La suspension à quatre roues indépendantes de la Renault 16
Architecture
La Renault 16 est dotée d'une suspension à quatre roues indépendantes, combinant deux technologies de barres de torsion selon le train concerné :
- À l'avant : barres de torsion longitudinales.
- À l'arrière : barres de torsion transversales, une par roue, disposées l'une devant l'autre plutôt que sur le même axe — la cause directe du fameux empattement asymétrique du modèle (voir la fiche dédiée L'empattement asymétrique de la Renault 16 — 2 650 mm à droite, 2 720 mm à gauche pour les chiffres exacts et l'explication technique complète).

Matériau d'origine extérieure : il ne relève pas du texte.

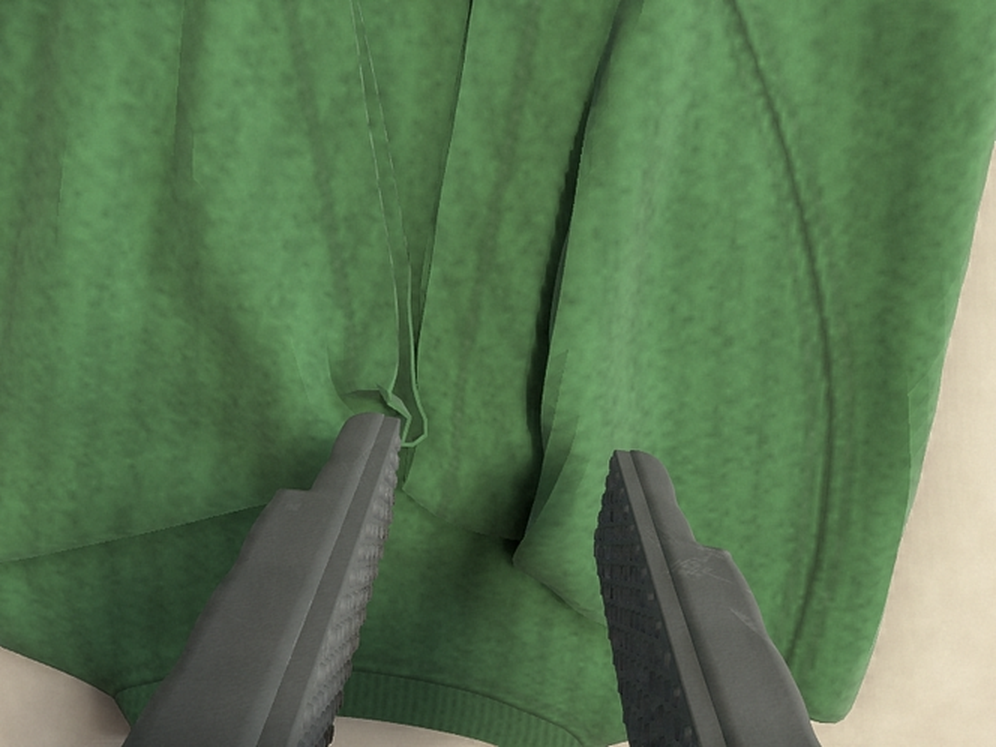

Cette architecture prolonge et généralise, à l'échelle d'une berline de gamme supérieure, la philosophie de suspension à grand débattement déjà mise en œuvre par Renault sur la 4L en 1961, elle-même dans la continuité de l'esprit « grand confort » popularisé par la Citroën 2CV.
Une réputation de confort, nuancée par une tenue de route perfectible
Toutes les sources consultées s'accordent sur le point fort de cette suspension : un confort remarquable, capable d'absorber sans sourciller les revêtements dégradés du réseau routier secondaire français des années 1960-1970 — un argument de vente central de la R16 et l'un des facteurs qui lui vaudront le titre de voiture de l'année 1966 (voir La Renault 16, voiture de l'année 1966 — la troisième édition d'un trophée encore jeune).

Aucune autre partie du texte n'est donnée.